JOURNAL ARTICLE

Our Timing to Remove Peritoneal Catheter Dialysis After Kidney Transplant

G Peluso, P Incollingo, N Carlomagno, V D'Alessandro, V Tammaro, M Caggiano, M L Sandoval Sotelo, N Rupealta, M Candida, G Mazzoni, S Campanile, G Chiacchio, A Scotti, M L Santangelo
Transplantation Proceedings 2019, 51 (1): 160-163
30655154

BACKGROUND: Patients on peritoneal dialysis treatment represent 15% of the global dialysis population. The major complication of peritoneal dialysis is catheter and peritoneal infection. Peritoneal dialysis patients who receive kidney transplants are at increased risk of infection because of immunosuppressive therapy.

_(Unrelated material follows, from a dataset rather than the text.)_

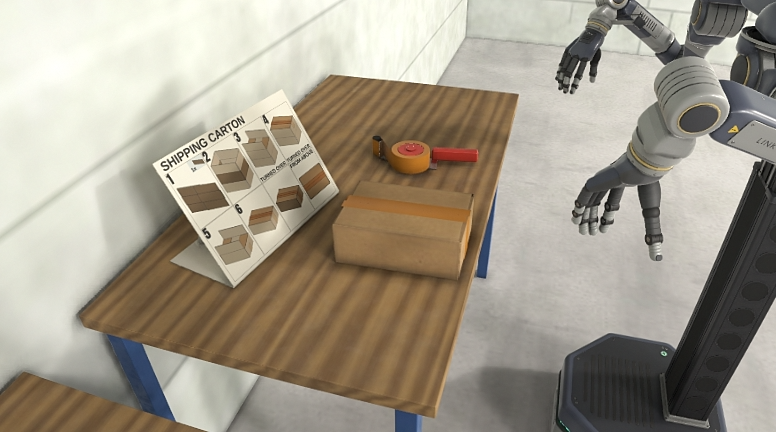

AIM: The purpose of this study is to show our ideal timing to remove peritoneal catheter after kidney transplant, which gives adequate security on renal function recovery and reduction of septic risk.

METHOD OF STUDY: We analyzed the outcomes of 65 patients on peritoneal dialysis who underwent kidney transplant between 2000 and 2016.

RESULTS: In 61 cases there was an immediate graft functional recovery. In 4 cases there was a delayed graft function (DGF), and we performed a hemodialysis with temporary placement of a venous catheter. In all patients we removed peritoneal dialysis catheter 30 to 45 days after transplant. There has been 1 case of catheter infection, which was treated with antibiotic therapy.

DISCUSSION: Our average time to remove the peritoneal dialysis catheter was shorter than times in previous studies, between the 30th and 45th postoperative day. In the 4 cases in which there has been a DGF, we performed hemodialysis treatment to avoid, in the immediate postoperative period, direct insults to the peritoneum by local dialysis procedures.

CONCLUSION: Our experience show that the 30th to 45th postoperative day is a good time frame, better yet a good watershed between the safe removal of peritoneal catheter when patients have a stabilized renal function and the possibility of leaving it in situ, to resume peritoneal dialysis in case of persistent DGF.